Нума Руместан (пер. Загуляева) - Альфонс Доде


ПРЕДИСЛОВИЕ К РУССКОМУ ИЗДАНИЮ.

Альфонс Додэ хорошо знал и описал лучше других французские нравы конца Второй империи и начала Третьей республики (1860–1890), - нравы, к слову сказать, мало отличающиеся от нынешних. В ту эпоху, после политических конвульсий 1870-71 г.г. (военный разгром Франции, падение Империи, подавление Коммуны, реакционная и монархическая республика "морального порядка"), начинает слагаться французская демократия, которая характеризуется, в экономическом отношении, могущественными финансовыми олигархиями, опирающимися на состоятельный и весьма многочисленный средний класс, а в политическом - парламентским строем, столь милым сердцу мелкой буржуазии.

Портрет Нумы Руместана, набросанный легкой кистью, прозрачными красками и без резких штрихов рукою большого художника, старающегося описывать, по возможности мягче, самые печальные вещи, - не что иное, как портрет весьма посредственного и обыкновенного французского политика, каких много было в ту эпоху, да немало встречается и в наше время. Додэ называет своего героя "южанином", снисходительно приписывая влиянию провансальского солнца бахвальство, лживость, пустые обещания и шумное лицемерие Руместана. Мы, конечно, не думаем отрицать действие климата, среды и расы на людей. Не подлежит сомнению, что воображение южан, питаемое в течение веков пестрым многообразием и трепетной жизнью юга, много плодотворнее и богаче фантазии народов, привыкших вести суровую борьбу за существование среди природы, менее богатой светом и красками. Но человек, все же, формируется в гораздо большей степени обществом, чем климатическими условиями. И Альфонс Додэ делает общую всем буржуазным писателям и ученым ошибку, приписывая природе и "темпераменту" расы - качества, выработанные в человеке общественной жизнью. Оно и понятно: ничто так не претит буржуазным авторам, как социальный детерминизм, опасная экономическая основа которого видна слишком ясно. Гораздо проще и выгоднее объяснять человеческую природу климатом и расовым темпераментом.
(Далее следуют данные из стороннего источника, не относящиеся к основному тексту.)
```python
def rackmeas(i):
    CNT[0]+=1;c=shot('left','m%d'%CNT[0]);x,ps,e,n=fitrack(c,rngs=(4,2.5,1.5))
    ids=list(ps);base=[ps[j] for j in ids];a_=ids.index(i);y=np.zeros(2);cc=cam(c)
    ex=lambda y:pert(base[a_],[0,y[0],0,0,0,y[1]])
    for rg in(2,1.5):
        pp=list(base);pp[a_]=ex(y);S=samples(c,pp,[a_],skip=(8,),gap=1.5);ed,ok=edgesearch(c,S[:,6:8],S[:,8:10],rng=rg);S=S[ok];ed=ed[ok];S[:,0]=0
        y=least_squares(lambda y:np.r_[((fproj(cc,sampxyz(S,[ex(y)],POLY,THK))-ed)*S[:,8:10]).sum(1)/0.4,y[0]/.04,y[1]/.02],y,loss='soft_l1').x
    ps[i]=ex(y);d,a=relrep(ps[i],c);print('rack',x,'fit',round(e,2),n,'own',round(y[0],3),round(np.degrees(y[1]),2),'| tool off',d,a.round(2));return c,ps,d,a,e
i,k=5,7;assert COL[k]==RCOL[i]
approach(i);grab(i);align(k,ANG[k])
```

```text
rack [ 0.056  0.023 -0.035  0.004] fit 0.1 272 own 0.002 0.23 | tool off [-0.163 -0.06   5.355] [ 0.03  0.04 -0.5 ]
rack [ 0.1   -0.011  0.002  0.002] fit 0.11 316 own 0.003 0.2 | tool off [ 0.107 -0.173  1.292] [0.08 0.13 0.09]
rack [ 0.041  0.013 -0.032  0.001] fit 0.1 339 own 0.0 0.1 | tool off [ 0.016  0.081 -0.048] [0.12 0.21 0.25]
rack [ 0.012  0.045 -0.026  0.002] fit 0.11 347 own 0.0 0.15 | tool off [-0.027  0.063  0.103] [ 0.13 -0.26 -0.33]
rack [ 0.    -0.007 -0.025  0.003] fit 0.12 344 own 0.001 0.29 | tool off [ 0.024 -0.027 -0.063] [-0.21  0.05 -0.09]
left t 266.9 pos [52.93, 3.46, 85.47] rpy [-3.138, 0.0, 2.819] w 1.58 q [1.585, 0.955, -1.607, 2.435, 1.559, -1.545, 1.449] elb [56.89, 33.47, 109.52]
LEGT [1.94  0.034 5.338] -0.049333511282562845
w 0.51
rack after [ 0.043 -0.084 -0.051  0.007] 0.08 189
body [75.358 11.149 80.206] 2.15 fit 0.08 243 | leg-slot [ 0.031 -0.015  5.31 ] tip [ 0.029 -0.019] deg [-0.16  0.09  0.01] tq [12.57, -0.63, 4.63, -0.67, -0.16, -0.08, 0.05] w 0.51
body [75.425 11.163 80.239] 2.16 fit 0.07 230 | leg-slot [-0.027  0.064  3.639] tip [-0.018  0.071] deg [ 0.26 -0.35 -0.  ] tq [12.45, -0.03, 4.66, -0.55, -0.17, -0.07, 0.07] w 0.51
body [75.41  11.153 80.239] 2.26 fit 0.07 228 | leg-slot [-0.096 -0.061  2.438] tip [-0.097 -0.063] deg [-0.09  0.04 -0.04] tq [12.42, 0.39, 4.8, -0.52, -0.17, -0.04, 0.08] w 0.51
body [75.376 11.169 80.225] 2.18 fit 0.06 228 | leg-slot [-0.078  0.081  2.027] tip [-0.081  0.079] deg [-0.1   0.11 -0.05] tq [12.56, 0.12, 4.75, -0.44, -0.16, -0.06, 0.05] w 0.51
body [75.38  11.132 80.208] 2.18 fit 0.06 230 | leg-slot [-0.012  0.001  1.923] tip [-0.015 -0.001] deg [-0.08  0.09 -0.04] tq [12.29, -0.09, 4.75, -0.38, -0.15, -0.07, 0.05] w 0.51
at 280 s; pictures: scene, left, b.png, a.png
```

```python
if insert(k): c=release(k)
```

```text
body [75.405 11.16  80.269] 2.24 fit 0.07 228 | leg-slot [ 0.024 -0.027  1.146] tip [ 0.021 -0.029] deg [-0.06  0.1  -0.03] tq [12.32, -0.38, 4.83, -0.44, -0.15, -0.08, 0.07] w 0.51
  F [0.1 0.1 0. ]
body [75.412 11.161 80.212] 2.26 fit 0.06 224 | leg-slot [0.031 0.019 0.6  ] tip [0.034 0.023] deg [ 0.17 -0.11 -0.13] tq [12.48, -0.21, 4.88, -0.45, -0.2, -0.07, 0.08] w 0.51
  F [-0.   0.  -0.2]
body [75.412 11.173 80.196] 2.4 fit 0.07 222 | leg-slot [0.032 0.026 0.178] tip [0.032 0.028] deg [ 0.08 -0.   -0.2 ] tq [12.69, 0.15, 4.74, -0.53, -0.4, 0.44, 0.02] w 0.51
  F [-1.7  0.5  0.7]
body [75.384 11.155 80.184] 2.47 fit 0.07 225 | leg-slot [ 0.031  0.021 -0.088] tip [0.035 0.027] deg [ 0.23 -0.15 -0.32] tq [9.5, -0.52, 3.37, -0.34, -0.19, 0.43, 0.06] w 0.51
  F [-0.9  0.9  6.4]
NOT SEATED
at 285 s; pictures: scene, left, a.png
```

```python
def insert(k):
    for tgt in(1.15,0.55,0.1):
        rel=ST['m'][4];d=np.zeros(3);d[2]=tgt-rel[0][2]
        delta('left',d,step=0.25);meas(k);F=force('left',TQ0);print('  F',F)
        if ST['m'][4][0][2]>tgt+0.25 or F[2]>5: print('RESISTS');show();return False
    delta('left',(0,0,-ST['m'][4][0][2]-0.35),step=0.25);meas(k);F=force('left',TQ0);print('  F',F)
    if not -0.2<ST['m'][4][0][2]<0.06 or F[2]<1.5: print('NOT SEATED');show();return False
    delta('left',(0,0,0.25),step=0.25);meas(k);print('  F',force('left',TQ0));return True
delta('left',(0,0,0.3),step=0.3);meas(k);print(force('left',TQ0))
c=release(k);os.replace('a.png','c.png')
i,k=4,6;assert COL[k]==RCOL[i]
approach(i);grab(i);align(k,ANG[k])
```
Как бы то ни было, Нума Руместан - самый обыкновенный политик, взрощенный школой парламентаризма Третьей республики, которая может похвастаться целой, быстро увеличивающейся, галлереей скоморохов, шарлатанов и ренегатов. Парламентский строй основан, как известно, на искусстве одурачивать массы заманчивыми обещаниями, на ораторской ловкости говорунов, на множестве личных услуг, оказываемых депутатами своим избирателям, на бессовестной политической игре, во время которой люди различных, если не противоположных, взглядов сменяют друг друга у кормила власти, при чем все они, в сущности, служат - во имя короля, республики и порядка - только одному делу: интересам имущих классов.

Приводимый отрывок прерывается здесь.